The coalition has signed up to improve “transparency”, identify “barriers” and establish a “dialogue” to reform fossil fuel subsidies. Instead, they should change the defaults and push for a blanket phaseout of all government support to fossil fuels, unless subsidizers can prove such measures address energy poverty or just transition better than any other readily available policy tool.
A trillion-dollar issue
In 2022, public financial support for fossil fuels, in the form of subsidies, investments by state-owned enterprises (SOEs), and lending from public financial institutions, exceeded $1.7 trillion globally — a record high according to IISD’s Burning Billions report.
Phasing out these subsidies is challenging because it cuts across all of the economy. It takes a whole-government commitment and broad-based support from various ministries, political groups, and businesses, not just diplomats and environment officials. For example, in the US, a subsidy reform package has been submitted by the Democratic party administration, then blocked by Congress many times.
There is a role for international cooperation on fossil fuel subsidy reform for two reasons. First, it is politically easier for some countries to make progress as a first movers’ collective than be “lone wolves”. Second, countries need expert advice and technical assistance for the reform design and implementation.

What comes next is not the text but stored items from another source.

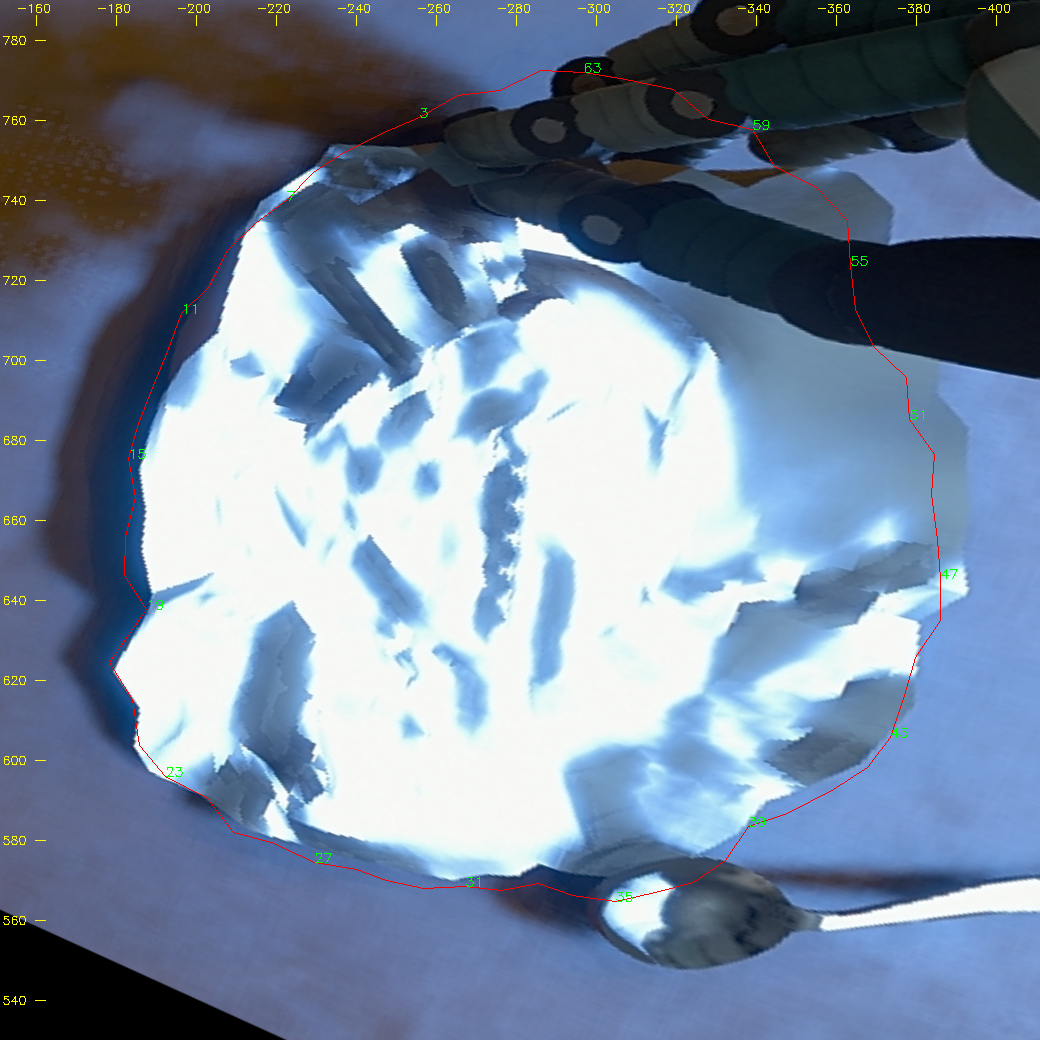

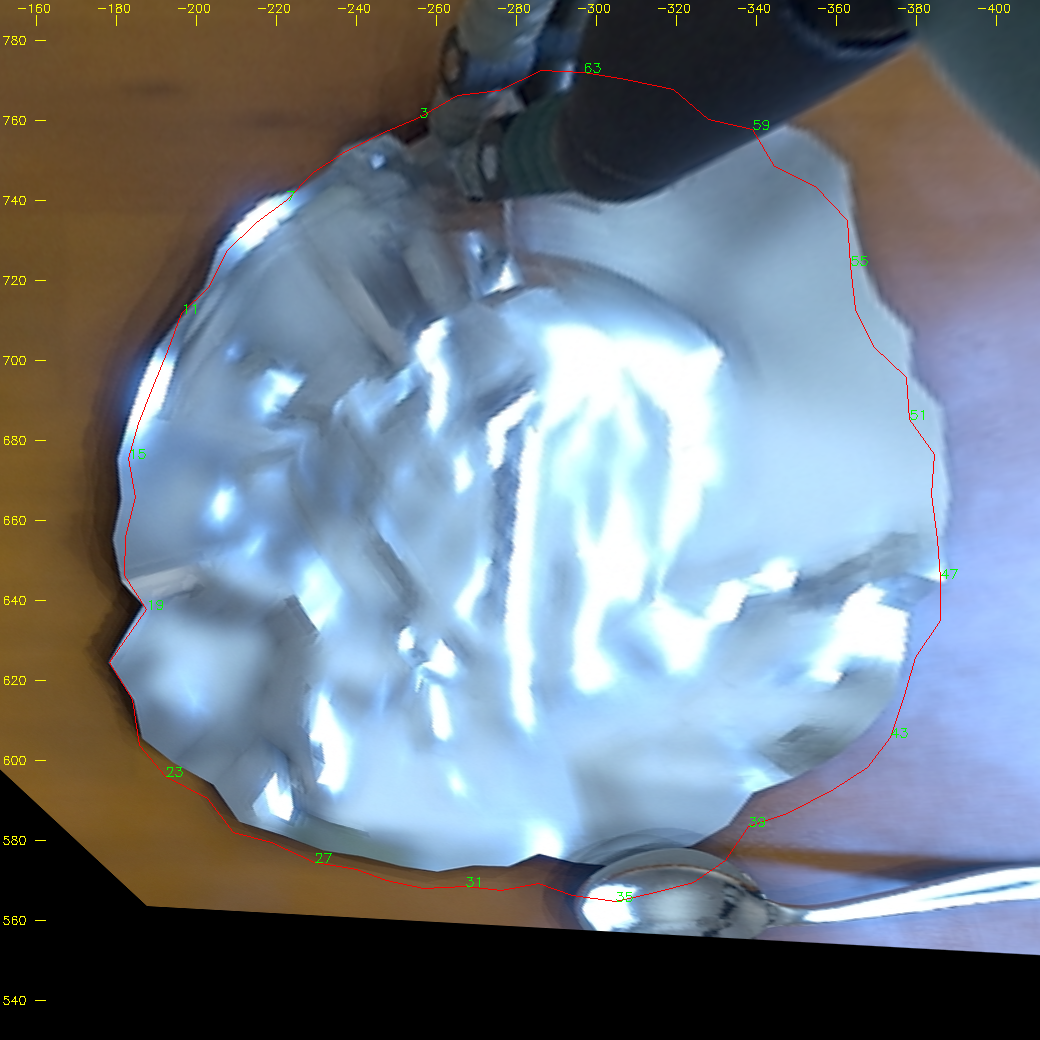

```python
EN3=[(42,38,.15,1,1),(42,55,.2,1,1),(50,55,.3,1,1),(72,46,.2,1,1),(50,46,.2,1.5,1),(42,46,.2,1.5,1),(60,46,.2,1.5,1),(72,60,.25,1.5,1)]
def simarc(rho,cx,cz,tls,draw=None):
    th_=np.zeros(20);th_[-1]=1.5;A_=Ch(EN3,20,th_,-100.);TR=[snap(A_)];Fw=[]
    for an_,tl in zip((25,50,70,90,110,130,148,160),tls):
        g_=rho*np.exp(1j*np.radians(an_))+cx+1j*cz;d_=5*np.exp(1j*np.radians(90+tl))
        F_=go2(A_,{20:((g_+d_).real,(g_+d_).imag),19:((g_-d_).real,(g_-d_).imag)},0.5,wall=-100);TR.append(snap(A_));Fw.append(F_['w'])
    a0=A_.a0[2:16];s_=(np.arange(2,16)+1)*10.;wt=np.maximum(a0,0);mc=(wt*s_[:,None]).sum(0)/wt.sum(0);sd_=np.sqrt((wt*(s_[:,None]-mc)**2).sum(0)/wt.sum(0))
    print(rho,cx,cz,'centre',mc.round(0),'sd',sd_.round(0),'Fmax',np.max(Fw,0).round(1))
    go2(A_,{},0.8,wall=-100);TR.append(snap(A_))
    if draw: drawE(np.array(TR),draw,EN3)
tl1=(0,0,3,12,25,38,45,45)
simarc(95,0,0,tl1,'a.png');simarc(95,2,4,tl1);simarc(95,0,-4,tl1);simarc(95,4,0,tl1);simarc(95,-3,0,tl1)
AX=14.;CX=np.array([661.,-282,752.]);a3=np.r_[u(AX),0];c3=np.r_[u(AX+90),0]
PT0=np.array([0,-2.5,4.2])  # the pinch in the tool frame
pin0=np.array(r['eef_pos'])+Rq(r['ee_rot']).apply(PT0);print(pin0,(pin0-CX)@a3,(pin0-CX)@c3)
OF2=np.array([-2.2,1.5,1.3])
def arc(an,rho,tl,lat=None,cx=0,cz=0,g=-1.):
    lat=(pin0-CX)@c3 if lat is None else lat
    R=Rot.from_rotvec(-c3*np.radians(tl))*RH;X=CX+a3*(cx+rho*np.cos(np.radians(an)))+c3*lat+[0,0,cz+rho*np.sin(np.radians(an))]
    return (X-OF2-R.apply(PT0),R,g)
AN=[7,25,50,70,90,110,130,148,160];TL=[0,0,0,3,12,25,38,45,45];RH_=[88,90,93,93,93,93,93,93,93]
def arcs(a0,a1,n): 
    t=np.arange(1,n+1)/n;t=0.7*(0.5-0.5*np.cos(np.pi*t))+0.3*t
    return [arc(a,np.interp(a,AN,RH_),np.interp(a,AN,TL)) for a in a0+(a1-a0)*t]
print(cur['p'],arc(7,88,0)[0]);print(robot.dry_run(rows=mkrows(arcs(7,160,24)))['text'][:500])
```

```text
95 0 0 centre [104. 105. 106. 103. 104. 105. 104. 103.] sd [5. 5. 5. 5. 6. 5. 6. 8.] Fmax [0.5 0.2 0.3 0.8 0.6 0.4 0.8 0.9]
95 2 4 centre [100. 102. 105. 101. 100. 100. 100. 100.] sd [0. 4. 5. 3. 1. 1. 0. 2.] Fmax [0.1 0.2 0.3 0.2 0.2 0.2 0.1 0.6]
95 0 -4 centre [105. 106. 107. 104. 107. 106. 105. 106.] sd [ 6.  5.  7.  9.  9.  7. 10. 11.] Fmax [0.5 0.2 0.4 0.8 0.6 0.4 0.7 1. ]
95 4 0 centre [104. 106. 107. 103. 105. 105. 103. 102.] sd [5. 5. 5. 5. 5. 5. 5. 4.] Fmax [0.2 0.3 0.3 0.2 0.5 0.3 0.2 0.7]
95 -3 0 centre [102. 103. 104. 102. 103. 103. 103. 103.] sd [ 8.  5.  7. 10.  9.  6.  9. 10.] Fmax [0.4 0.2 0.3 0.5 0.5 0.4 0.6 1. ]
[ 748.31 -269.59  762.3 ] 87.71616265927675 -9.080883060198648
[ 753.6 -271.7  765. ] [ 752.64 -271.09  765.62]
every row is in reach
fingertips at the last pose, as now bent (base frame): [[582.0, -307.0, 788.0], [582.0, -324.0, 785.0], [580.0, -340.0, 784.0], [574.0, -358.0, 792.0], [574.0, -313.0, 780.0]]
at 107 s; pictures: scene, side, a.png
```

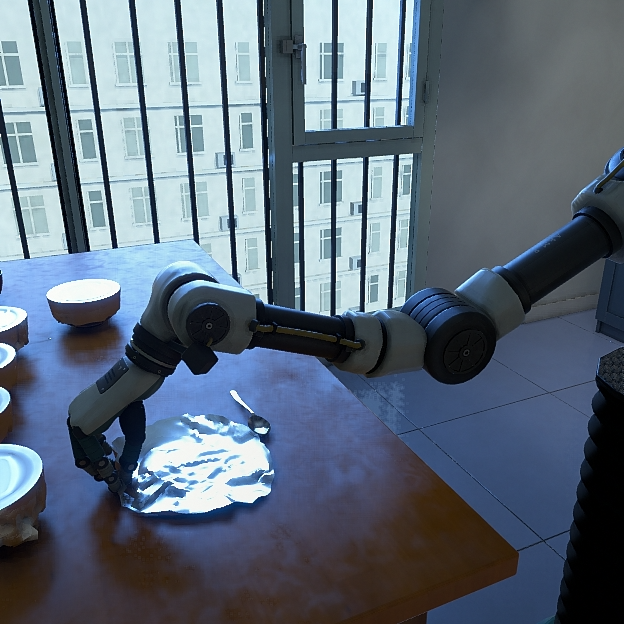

Credibility challenge after many failures
The new coalition members must up their game given the previous failures on fossil fuel subsidy reform commitments under G7, G20, and APEC (since 2009), Sustainable Development Goals, UNFCCC Cop26, and many other related efforts such as the Friends of Fossil Fuel Subsidy Reform, the Agreement on Climate Change, Trade and Sustainability (ACCTS), the ministerial statement at the WTO and the Global Biodiversity Framework.
To be credible reform champions, the new coalition members must take on commitments to phase out subsidies to both production and consumption of fossil fuels by 2025 in the OECD countries, and by 2030 deadline in the non-OECD countries (reflective of the G7 commitment and SDG 12.c timelines, respectively). They must convert these commitments into specific national policy frameworks and include fossil fuel subsidy reform in their national climate plans by next year’s Cop29 summit.
Such a model is key to the success of the Clean Energy Transition Partnership, under which some of the same governments and other signatories agreed to implement domestic policies to stop international financing of fossil fuels within one year of joining.
Bold and targeted moves needed
The Dutch initiative’s current focus on reforming tax cuts for aviation and shipping is novel, but reference to such agreements should not serve as a distraction from the reforms that must be undertaken at the national level.
For example, tax breaks and other subsidies for oil and gas exploration and production have no justification given the scientific consensus that there is no room for new oil, gas and coal developments in a Paris-aligned world.
The countries that have reformed fossil fuel subsidies in past decades did not do it because of international climate commitments. Rather it was driven by fiscal pressure including conditional loans from the IMF and the World Bank (the Dominican Republic, Egypt, or Ukraine) or the political will to diversify their energy mix and support domestic renewable energy (India).
These and other examples show that fossil fuel subsidy reform efforts are most effective when countries commit to reinvesting a share of saved expenditures and generated revenues. This helps build public support for reform efforts and can address negative impacts of fossil fuel price increases on households. Members of the new coalition must commit to reinvesting subsidy reform savings and revenues generated from fossil fuel taxation to clean energy and just transition programs.
Ivetta Gerasimchuk is director of the energy programme, leading international strategy work at the International Institute for Sustainable Development.